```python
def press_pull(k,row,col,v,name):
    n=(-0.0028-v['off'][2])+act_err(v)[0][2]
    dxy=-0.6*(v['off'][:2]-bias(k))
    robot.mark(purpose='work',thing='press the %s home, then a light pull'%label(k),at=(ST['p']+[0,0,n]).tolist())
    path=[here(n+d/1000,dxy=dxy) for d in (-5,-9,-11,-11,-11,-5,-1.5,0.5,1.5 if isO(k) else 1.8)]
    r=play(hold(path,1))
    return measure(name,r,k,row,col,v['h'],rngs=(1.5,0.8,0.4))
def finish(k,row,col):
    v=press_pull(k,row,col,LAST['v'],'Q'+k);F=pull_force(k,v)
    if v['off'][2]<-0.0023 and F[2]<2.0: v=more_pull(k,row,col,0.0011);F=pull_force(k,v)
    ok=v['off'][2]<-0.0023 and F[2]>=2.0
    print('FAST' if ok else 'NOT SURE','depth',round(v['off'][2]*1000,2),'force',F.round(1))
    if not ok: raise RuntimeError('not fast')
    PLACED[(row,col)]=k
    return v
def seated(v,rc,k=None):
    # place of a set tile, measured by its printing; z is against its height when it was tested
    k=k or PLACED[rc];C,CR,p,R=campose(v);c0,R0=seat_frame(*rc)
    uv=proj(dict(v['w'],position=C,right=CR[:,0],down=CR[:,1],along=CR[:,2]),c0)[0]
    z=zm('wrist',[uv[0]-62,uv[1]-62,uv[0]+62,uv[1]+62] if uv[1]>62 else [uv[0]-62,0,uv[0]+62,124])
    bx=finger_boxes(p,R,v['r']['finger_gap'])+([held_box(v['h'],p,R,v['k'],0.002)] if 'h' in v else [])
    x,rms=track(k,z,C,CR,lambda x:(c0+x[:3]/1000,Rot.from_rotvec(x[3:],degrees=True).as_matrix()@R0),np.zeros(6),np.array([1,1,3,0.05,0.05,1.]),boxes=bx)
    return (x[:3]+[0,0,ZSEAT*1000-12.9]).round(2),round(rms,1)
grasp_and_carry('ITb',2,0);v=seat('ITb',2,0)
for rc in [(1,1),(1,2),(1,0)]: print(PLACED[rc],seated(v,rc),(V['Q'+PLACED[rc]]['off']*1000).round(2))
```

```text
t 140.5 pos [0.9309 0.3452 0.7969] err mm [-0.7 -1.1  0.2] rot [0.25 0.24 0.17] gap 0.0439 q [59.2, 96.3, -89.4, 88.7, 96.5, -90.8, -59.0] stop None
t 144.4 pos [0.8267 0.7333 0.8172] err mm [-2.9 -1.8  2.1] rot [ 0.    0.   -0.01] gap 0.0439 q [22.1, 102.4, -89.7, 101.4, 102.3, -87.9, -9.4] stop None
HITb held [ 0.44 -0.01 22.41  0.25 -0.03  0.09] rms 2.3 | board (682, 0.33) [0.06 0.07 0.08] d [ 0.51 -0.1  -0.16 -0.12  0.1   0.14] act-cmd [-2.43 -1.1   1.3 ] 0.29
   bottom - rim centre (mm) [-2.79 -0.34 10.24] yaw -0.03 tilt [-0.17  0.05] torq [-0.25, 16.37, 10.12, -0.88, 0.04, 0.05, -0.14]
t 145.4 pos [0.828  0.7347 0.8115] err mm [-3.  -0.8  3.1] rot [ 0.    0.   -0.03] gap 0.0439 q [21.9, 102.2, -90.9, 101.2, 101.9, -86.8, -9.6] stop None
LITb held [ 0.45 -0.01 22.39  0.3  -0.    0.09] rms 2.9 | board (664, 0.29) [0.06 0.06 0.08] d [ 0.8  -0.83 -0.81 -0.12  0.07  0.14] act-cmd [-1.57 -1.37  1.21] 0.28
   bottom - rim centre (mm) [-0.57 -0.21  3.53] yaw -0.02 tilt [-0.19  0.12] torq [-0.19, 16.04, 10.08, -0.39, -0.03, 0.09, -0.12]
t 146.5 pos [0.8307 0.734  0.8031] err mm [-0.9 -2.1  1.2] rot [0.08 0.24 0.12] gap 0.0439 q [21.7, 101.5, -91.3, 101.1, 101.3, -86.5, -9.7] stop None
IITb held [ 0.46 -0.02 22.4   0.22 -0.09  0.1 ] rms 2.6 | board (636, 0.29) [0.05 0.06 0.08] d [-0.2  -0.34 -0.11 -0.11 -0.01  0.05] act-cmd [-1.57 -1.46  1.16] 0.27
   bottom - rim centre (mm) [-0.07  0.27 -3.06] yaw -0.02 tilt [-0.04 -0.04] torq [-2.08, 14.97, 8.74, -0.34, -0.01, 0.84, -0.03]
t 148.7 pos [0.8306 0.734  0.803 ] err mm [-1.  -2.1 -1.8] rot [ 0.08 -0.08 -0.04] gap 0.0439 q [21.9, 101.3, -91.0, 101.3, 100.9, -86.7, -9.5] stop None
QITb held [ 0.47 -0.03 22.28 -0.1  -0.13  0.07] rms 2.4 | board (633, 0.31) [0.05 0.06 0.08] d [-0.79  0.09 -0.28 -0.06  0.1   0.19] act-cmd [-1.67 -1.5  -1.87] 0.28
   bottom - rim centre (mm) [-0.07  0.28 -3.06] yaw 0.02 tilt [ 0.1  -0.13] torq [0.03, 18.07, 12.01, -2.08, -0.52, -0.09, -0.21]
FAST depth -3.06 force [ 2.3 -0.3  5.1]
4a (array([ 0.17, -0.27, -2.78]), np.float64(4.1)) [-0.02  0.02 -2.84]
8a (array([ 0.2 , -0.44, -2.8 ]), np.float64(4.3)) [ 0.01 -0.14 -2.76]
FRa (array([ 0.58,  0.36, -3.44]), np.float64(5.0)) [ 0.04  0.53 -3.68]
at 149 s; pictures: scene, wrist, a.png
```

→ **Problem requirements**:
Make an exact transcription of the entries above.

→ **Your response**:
```python
def press_pull(k,row,col,v,name):
    n=(-0.0028-v['off'][2])+act_err(v)[0][2]
    dxy=-0.6*(v['off'][:2]-bias(k))
    robot.mark(purpose='work',thing='press the %s home, then a light pull'%label(k),at=(ST['p']+[0,0,n]).tolist())
    path=[here(n+d/1000,dxy=dxy) for d in (-5,-9,-11,-11,-11,-5,-1.5,0.5,1.5 if isO(k) else 1.8)]
    r=play(hold(path,1))
    return measure(name,r,k,row,col,v['h'],rngs=(1.5,0.8,0.4))
def finish(k,row,col):
    v=press_pull(k,row,col,LAST['v'],'Q'+k);F=pull_force(k,v)
    if v['off'][2]<-0.0023 and F[2]<2.0: v=more_pull(k,row,col,0.0011);F=pull_force(k,v)
    ok=v['off'][2]<-0.0023 and F[2]>=2.0
    print('FAST' if ok else 'NOT SURE','depth',round(v['off'][2]*1000,2),'force',F.round(1))
    if not ok: raise RuntimeError('not fast')
    PLACED[(row,col)]=k
    return v
def seated(v,rc,k=None):
    # place of a set tile, measured by its printing; z is against its height when it was tested
    k=k or PLACED[rc];C,CR,p,R=campose(v);c0,R0=seat_frame(*rc)
    uv=proj(dict(v['w'],position=C,right=CR[:,0],down=CR[:,1],along=CR[:,2]),c0)[0]
    z=zm('wrist',[uv[0]-62,uv[1]-62,uv[0]+62,uv[1]+62] if uv[1]>62 else [uv[0]-62,0,uv[0]+62,124])
    bx=finger_boxes(p,R,v['r']['finger_gap'])+([held_box(v['h'],p,R,v['k'],0.002)] if 'h' in v else [])
    x,rms=track(k,z,C,CR,lambda x:(c0+x[:3]/1000,Rot.from_rotvec(x[3:],degrees=True).as_matrix()@R0),np.zeros(6),np.array([1,1,3,0.05,0.05,1.]),boxes=bx)
    return (x[:3]+[0,0,ZSEAT*1000-12.9]).round(2),round(rms,1)
grasp_and_carry('ITb',2,0);v=seat('ITb',2,0)
for rc in [(1,1),(1,2),(1,0)]: print(PLACED[rc],seated(v,rc),(V['Q'+PLACED[rc]]['off']*1000).round(2))
```

```text
t 140.5 pos [0.9309 0.3452 0.7969] err mm [-0.7 -1.1  0.2] rot [0.25 0.24 0.17] gap 0.0439 q [59.2, 96.3, -89.4, 88.7, 96.5, -90.8, -59.0] stop None
t 144.4 pos [0.8267 0.7333 0.8172] err mm [-2.9 -1.8  2.1] rot [ 0.    0.   -0.01] gap 0.0439 q [22.1, 102.4, -89.7, 101.4, 102.3, -87.9, -9.4] stop None
HITb held [ 0.44 -0.01 22.41  0.25 -0.03  0.09] rms 2.3 | board (682, 0.33) [0.06 0.07 0.08] d [ 0.51 -0.1  -0.16 -0.12  0.1   0.14] act-cmd [-2.43 -1.1   1.3 ] 0.29
   bottom - rim centre (mm) [-2.79 -0.34 10.24] yaw -0.03 tilt [-0.17  0.05] torq [-0.25, 16.37, 10.12, -0.88, 0.04, 0.05, -0.14]
t 145.4 pos [0.828  0.7347 0.8115] err mm [-3.  -0.8  3.1] rot [ 0.    0.   -0.03] gap 0.0439 q [21.9, 102.2, -90.9, 101.2, 101.9, -86.8, -9.6] stop None
LITb held [ 0.45 -0.01 22.39  0.3  -0.    0.09] rms 2.9 | board (664, 0.29) [0.06 0.06 0.08] d [ 0.8  -0.83 -0.81 -0.12  0.07  0.14] act-cmd [-1.57 -1.37  1.21] 0.28
   bottom - rim centre (mm) [-0.57 -0.21  3.53] yaw -0.02 tilt [-0.19  0.12] torq [-0.19, 16.04, 10.08, -0.39, -0.03, 0.09, -0.12]
t 146.5 pos [0.8307 0.734  0.8031] err mm [-0.9 -2.1  1.2] rot [0.08 0.24 0.12] gap 0.0439 q [21.7, 101.5, -91.3, 101.1, 101.3, -86.5, -9.7] stop None
IITb held [ 0.46 -0.02 22.4   0.22 -0.09  0.1 ] rms 2.6 | board (636, 0.29) [0.05 0.06 0.08] d [-0.2  -0.34 -0.11 -0.11 -0.01  0.05] act-cmd [-1.57 -1.46  1.16] 0.27
   bottom - rim centre (mm) [-0.07  0.27 -3.06] yaw -0.02 tilt [-0.04 -0.04] torq [-2.08, 14.97, 8.74, -0.34, -0.01, 0.84, -0.03]
t 148.7 pos [0.8306 0.734  0.803 ] err mm [-1.  -2.1 -1.8] rot [ 0.08 -0.08 -0.04] gap 0.0439 q [21.9, 101.3, -91.0, 101.3, 100.9, -86.7, -9.5] stop None
QITb held [ 0.47 -0.03 22.28 -0.1  -0.13  0.07] rms 2.4 | board (633, 0.31) [0.05 0.06 0.08] d [-0.79  0.09 -0.28 -0.06  0.1   0.19] act-cmd [-1.67 -1.5  -1.87] 0.28
   bottom - rim centre (mm) [-0.07  0.28 -3.06] yaw 0.02 tilt [ 0.1  -0.13] torq [0.03, 18.07, 12.01, -2.08, -0.52, -0.09, -0.21]
FAST depth -3.06 force [ 2.3 -0.3  5.1]
4a (array([ 0.17, -0.27, -2.78]), np.float64(4.1)) [-0.02  0.02 -2.84]
8a (array([ 0.2 , -0.44, -2.8 ]), np.float64(4.3)) [ 0.01 -0.14 -2.76]
FRa (array([ 0.58,  0.36, -3.44]), np.float64(5.0)) [ 0.04  0.53 -3.68]
at 149 s; pictures: scene, wrist, a.png
```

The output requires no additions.